As regards CEA, several studies, most using 5 ng ml−1 as cut-off, have demonstrated that low levels were associated with a tumour response (Moureau-Zabotto et al, 2011; Tural et al, 2013; Buijesen et al, 2014). Preoperative CEA levels cannot, however, be used to stratify treatment strategies as they lack sensitivity and specificity (Lim et al, 2015). In the present study, neither pre- nor post-CRT CEA levels were able to predict tumour response to neoadjuvant therapy. Only 27 patients had at baseline CEA levels higher than 5 ng ml−1; even using this cut-off, no association was found between CEA levels and tumour response (data not shown).

Of interest, circulating TERT level were also found to an independent prognostic marker of disease outcome. Although pathologic tumour staging is of the utmost importance in rectal cancer patients, it provides only limited prognostic information and the risk of disease progression cannot be foreseen, even in patients at the same tumour stage. This may reflect the molecular and biological heterogeneity of rectal cancers, and highlight the need for prognostic markers able to stratify patients.
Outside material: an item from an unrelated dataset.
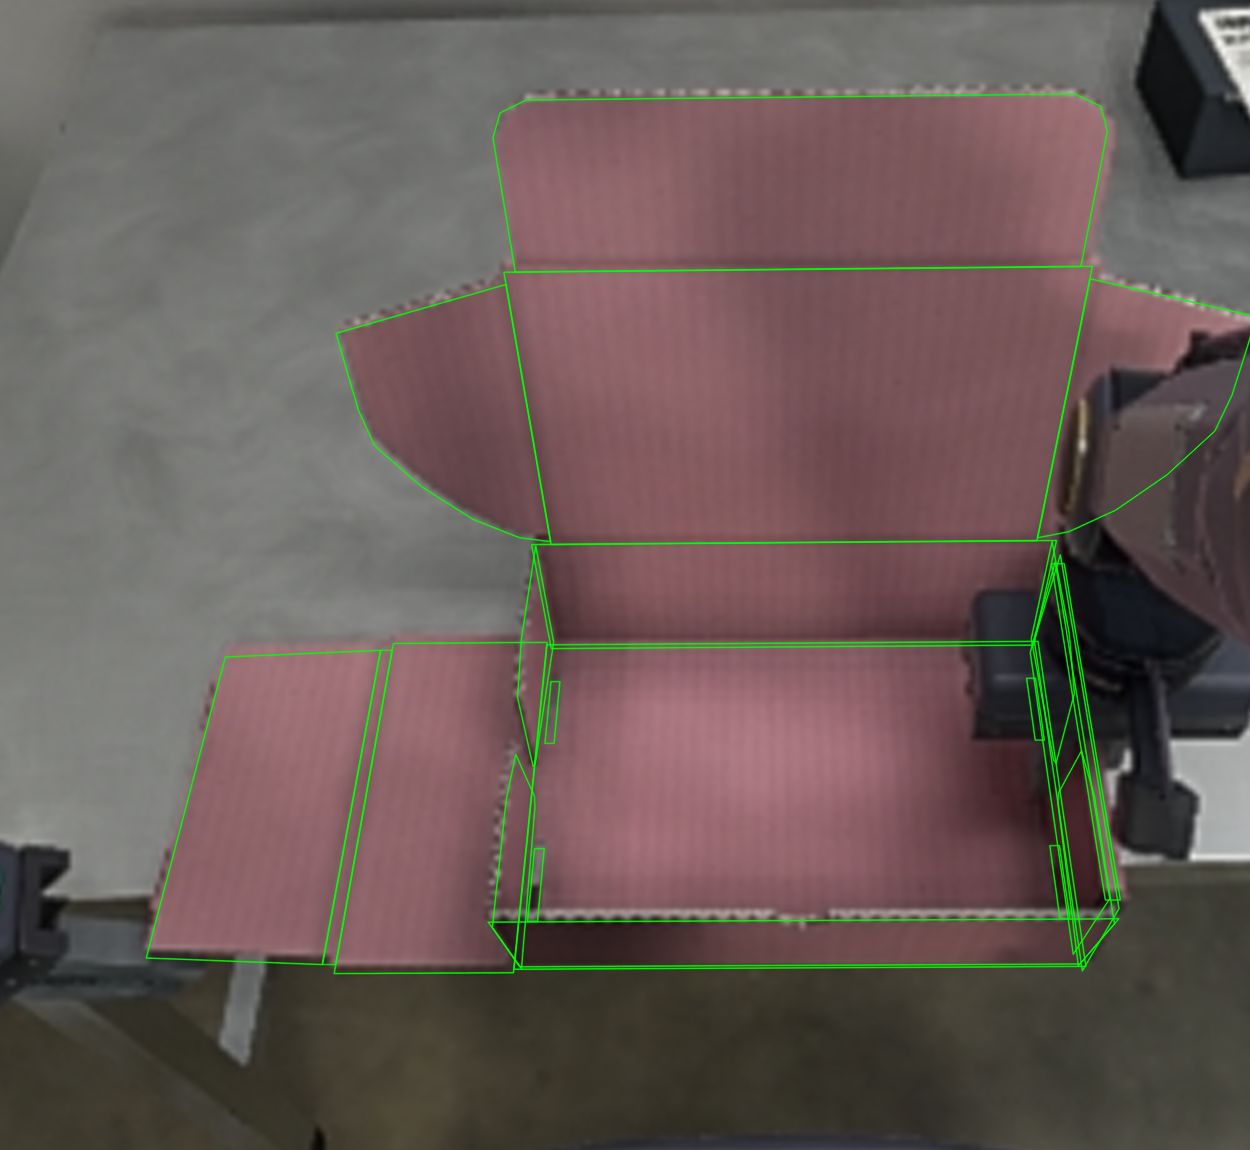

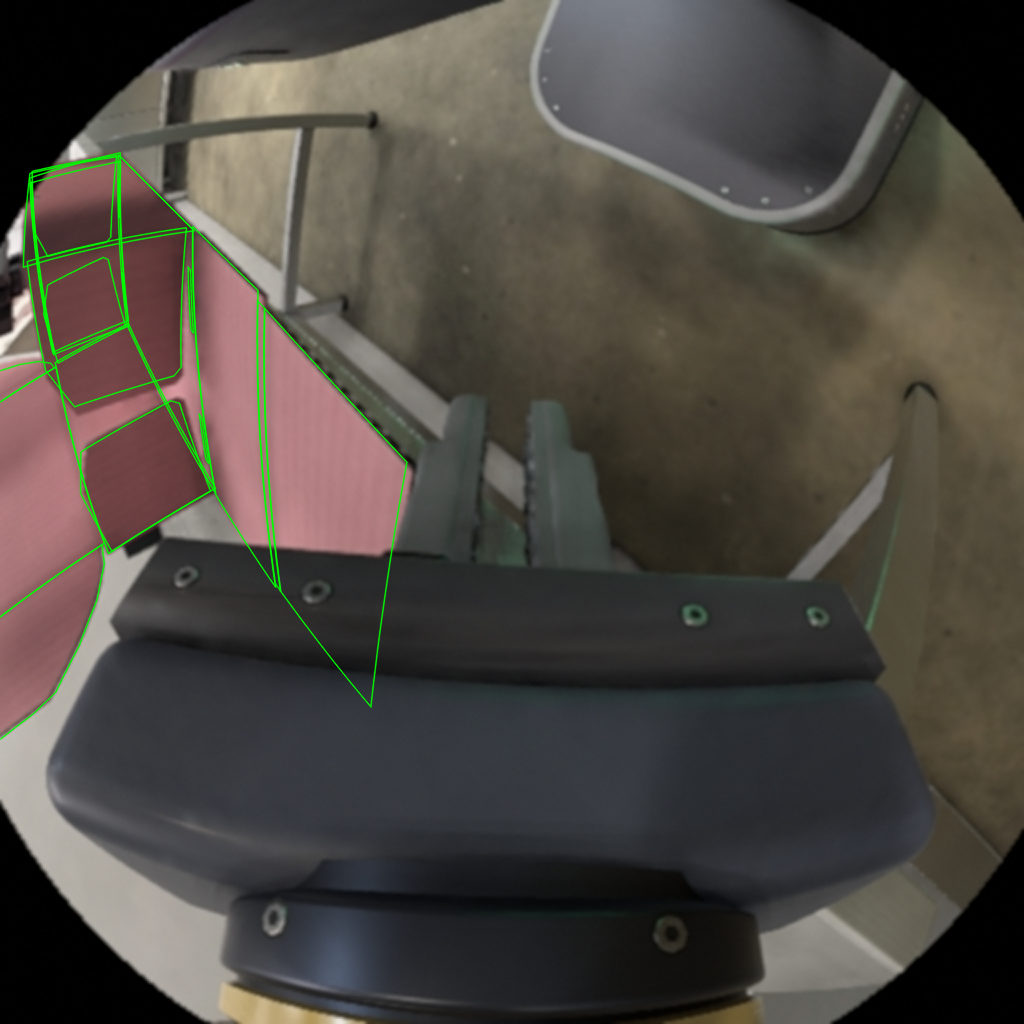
Plasma TERT levels, to the best of our knowledge, have never been evaluated as prognostic marker in rectal cancer patients. Previous studies have indicated that telomerase activity and/or TERT expression rose along with tumour progression in colorectal cancer (Maláska et al, 2004; Terrin et al, 2008; Rampazzo et al, 2010, Kojima et al, 2011), and it is generally agreed that high levels of TERT and/or telomerase activity in tumour specimens are associated with poor prognosis (Bertorelle et al, 2014). Higher levels of TERT may be able to compensate for the greater shortening of telomeres, due to high proliferative activity. Beyond preserving telomere length, TERT might also increase the tumour’s malignant potential by acting as a growth-promoting and anti-apoptotic factor (Rampazzo et al, 2012; Saretzki, 2014; Celeghin et al, 2016). In a series of colorectal cancers (stage I to stage IV), the plasma TERT levels correlated with those in tumours, both when expressed as copies per ml and when normalised against HPRT1 (Terrin et al, 2008). The circulating TERT levels may reflect those in the corresponding cancer specimens.

In agreement with other data (Mass et al, 2010; Lim et al, 2015), we observed that patients with a good response to neoadjuvant therapy also had a better prognosis with respect to non-responder patients. The prognostic value of TRG was not, however, confirmed by multiple analysis. In addition, circulating CEA levels quantified several months after surgery, but not those before surgery, had an independent prognostic value. Multiple Cox regression analyses showed that only pathologic staging and plasma TERT levels were independent prognostic factors both at surgery and afterwards. This finding is important as TERT level at the time of surgery could assist in selecting patients who would benefit from adjuvant chemotherapy.

In conclusion, the results of this study have confirmed that levels of TERT and their variations pre-post neoadjuvant therapy are predictive biomarkers of tumour response in rectal cancer patients who undergo CRT. They also showed that TERT levels before and after surgery are independent prognostic markers of disease outcome. Further studies, including standardised methods of RNA extraction and quantification, and standardised assay(s) to quantify TERT, are important to validate the predictive and prognostic roles of plasma TERT level, and to ascertain its reliability as a circulating biomarker to monitor in a minimally invasive way the response to therapy and the disease outcome in cancer patients.